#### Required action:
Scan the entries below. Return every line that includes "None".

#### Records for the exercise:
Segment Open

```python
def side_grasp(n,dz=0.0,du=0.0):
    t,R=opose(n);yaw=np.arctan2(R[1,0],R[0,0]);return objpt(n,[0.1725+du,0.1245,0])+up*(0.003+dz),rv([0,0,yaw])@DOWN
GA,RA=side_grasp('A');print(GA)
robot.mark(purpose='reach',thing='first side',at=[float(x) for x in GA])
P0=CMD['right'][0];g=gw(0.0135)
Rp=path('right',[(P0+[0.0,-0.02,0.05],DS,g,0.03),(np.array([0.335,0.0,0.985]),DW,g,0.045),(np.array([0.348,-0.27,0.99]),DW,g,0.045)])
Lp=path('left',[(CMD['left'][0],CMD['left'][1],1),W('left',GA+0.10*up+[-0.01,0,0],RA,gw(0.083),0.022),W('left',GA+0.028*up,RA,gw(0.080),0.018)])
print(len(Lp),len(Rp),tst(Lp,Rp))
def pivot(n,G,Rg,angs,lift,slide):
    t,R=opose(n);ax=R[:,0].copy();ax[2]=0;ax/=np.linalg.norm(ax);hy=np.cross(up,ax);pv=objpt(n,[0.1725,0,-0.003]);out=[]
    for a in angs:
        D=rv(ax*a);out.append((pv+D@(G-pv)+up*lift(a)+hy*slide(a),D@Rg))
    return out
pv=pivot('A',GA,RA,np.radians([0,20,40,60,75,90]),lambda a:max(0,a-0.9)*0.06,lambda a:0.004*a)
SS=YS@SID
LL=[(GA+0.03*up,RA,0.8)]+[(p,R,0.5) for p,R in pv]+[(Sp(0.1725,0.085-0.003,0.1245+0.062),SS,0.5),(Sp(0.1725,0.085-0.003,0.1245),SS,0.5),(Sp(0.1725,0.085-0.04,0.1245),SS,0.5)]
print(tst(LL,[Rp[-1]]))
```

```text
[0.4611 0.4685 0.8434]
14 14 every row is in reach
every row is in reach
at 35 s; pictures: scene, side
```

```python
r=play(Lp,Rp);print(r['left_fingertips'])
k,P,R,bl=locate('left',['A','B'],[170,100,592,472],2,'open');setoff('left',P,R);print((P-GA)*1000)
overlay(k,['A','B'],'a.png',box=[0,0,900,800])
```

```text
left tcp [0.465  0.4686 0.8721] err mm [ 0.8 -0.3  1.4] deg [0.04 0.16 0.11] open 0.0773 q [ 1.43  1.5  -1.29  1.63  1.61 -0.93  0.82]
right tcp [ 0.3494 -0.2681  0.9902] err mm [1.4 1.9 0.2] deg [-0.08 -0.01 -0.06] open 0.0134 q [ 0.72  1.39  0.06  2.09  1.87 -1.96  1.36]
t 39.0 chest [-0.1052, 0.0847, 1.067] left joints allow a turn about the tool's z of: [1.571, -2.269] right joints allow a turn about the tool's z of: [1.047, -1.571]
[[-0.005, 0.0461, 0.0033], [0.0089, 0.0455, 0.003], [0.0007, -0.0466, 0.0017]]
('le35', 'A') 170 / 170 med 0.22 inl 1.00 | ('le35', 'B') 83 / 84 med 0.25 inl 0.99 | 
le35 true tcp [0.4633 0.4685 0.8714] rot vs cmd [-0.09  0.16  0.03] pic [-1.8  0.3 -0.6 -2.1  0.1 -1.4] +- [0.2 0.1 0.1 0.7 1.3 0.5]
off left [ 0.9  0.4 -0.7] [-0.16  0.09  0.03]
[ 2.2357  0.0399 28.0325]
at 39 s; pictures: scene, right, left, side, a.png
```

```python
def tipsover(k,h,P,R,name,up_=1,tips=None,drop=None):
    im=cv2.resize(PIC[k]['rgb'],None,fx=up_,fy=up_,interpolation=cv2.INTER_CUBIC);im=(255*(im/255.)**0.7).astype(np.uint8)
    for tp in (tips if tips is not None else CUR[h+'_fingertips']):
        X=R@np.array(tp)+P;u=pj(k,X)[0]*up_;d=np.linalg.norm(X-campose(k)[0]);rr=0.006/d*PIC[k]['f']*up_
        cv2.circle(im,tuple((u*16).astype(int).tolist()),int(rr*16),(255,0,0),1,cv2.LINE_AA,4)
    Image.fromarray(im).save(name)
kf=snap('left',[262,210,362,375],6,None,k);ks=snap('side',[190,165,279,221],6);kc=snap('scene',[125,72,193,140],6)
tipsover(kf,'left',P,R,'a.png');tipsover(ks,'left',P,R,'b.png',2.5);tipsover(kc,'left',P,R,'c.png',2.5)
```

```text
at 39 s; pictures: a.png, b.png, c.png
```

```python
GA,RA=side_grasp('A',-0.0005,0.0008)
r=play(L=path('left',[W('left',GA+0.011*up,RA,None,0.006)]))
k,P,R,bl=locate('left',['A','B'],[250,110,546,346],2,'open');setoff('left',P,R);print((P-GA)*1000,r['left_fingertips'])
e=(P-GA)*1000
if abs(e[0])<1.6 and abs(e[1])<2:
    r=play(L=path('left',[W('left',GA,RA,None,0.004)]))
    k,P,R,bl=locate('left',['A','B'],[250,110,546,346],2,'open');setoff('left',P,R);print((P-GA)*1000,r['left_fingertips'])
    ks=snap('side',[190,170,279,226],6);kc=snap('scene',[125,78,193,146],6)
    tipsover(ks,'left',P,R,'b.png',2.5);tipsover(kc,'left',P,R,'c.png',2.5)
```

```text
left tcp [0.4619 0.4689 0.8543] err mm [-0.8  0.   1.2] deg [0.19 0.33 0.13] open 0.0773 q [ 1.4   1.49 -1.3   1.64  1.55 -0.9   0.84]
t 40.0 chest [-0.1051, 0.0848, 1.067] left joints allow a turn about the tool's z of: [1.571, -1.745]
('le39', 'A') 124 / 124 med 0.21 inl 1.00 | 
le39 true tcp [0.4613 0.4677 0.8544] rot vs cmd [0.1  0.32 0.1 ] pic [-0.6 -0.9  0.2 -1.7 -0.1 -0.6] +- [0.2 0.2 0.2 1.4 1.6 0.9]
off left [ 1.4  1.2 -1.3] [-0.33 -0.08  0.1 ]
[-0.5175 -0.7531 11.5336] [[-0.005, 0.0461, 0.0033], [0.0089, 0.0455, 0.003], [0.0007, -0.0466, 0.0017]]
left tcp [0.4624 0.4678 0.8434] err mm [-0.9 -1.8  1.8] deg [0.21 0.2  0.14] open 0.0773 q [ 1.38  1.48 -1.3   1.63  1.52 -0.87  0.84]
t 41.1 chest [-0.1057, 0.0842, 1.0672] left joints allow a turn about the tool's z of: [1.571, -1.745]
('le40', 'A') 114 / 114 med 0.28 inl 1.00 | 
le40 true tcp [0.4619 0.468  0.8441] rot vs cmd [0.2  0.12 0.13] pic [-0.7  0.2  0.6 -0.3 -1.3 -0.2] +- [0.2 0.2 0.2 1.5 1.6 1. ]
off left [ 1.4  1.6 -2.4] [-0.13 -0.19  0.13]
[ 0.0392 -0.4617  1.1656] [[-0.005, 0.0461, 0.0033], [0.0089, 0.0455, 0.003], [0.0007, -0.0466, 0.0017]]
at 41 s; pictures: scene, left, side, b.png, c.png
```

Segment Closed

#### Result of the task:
def tipsover(k,h,P,R,name,up_=1,tips=None,drop=None):
    im=cv2.resize(PIC[k]['rgb'],None,fx=up_,fy=up_,interpolation=cv2.INTER_CUBIC);im=(255*(im/255.)**0.7).astype(np.uint8)
    for tp in (tips if tips is not None else CUR[h+'_fingertips']):
kf=snap('left',[262,210,362,375],6,None,k);ks=snap('side',[190,165,279,221],6);kc=snap('scene',[125,72,193,140],6)
r=play(L=path('left',[W('left',GA+0.011*up,RA,None,0.006)]))
    r=play(L=path('left',[W('left',GA,RA,None,0.004)]))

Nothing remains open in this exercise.